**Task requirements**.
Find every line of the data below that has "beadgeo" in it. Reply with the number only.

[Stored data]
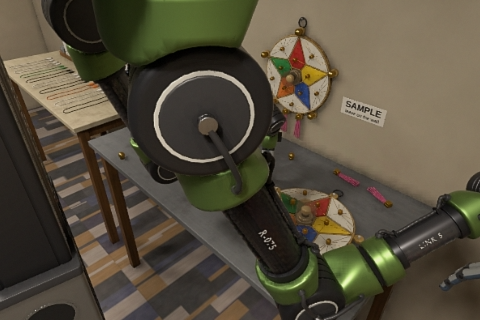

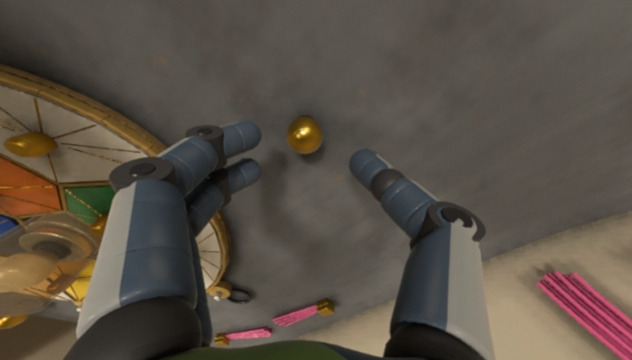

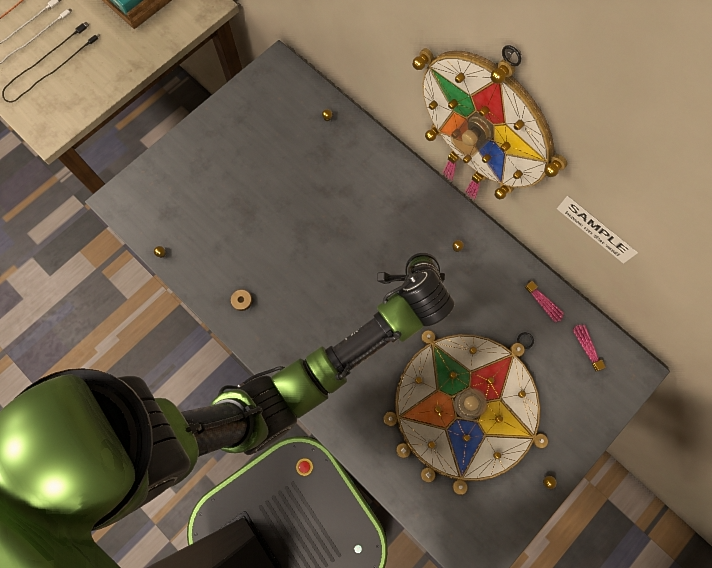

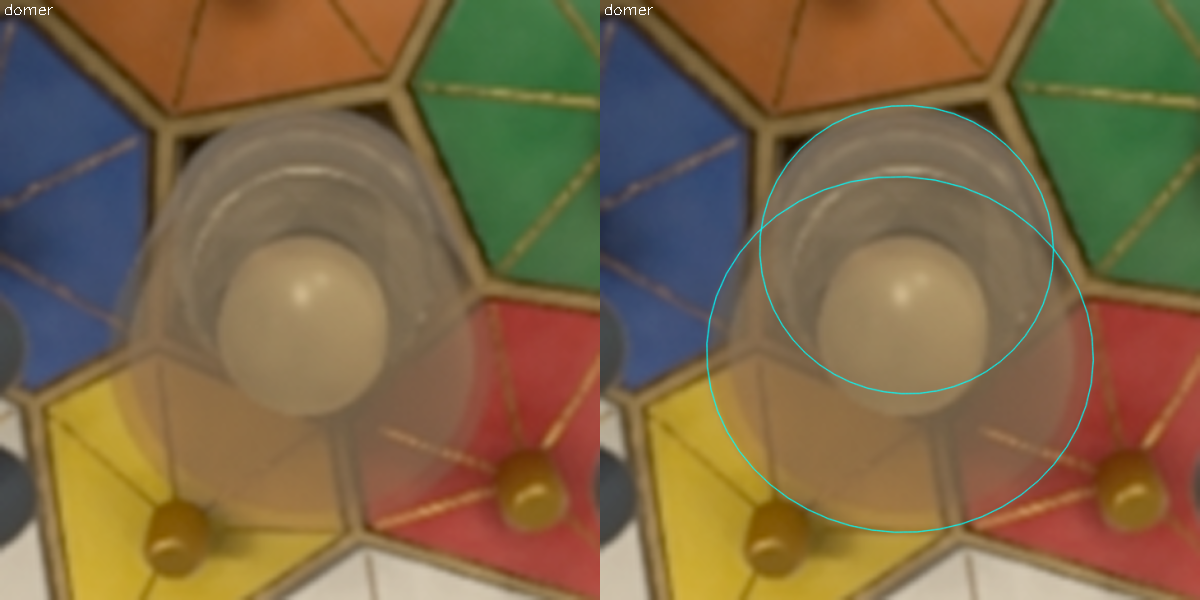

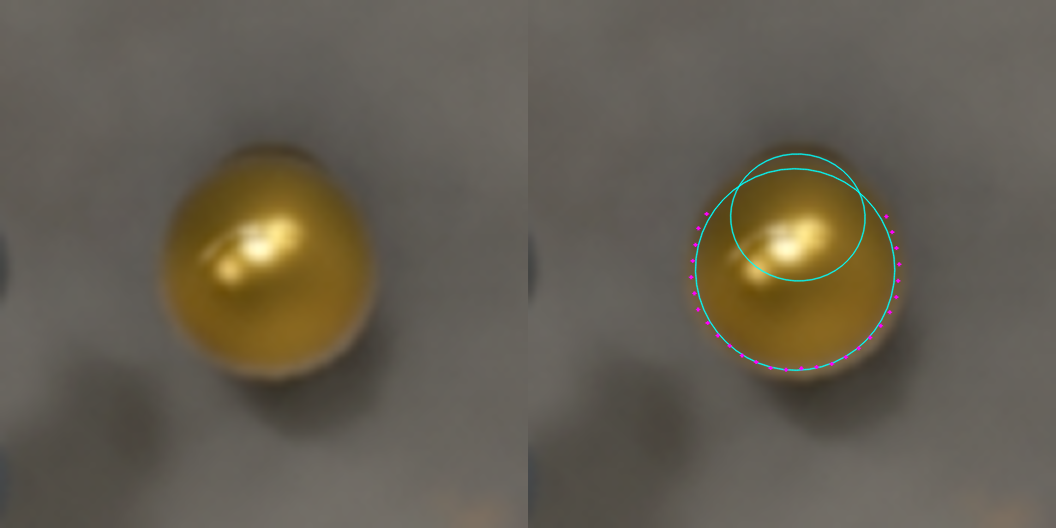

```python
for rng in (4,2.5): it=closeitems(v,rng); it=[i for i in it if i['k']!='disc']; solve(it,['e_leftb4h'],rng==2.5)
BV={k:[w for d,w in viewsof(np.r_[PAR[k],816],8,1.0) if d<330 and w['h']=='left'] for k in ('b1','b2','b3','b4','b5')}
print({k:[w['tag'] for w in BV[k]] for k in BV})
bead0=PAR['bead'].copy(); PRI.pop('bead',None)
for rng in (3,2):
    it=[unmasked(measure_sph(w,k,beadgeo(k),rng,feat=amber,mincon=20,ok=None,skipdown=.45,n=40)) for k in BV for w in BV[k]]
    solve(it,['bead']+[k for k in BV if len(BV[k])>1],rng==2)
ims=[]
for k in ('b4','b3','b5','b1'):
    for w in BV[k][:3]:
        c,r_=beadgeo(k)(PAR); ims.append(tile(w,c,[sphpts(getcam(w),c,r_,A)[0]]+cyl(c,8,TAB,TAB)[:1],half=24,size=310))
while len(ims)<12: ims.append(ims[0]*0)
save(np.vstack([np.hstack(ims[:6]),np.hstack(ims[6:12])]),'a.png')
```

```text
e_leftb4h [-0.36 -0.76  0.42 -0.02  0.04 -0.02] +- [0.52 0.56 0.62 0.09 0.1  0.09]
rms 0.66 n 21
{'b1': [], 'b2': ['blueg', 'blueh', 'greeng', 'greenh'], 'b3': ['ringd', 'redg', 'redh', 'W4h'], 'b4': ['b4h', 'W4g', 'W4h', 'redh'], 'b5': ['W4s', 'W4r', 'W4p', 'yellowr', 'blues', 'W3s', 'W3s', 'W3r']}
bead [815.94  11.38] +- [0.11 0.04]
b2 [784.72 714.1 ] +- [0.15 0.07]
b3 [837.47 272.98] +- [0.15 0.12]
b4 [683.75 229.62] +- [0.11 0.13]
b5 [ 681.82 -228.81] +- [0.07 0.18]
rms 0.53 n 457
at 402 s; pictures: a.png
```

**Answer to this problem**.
2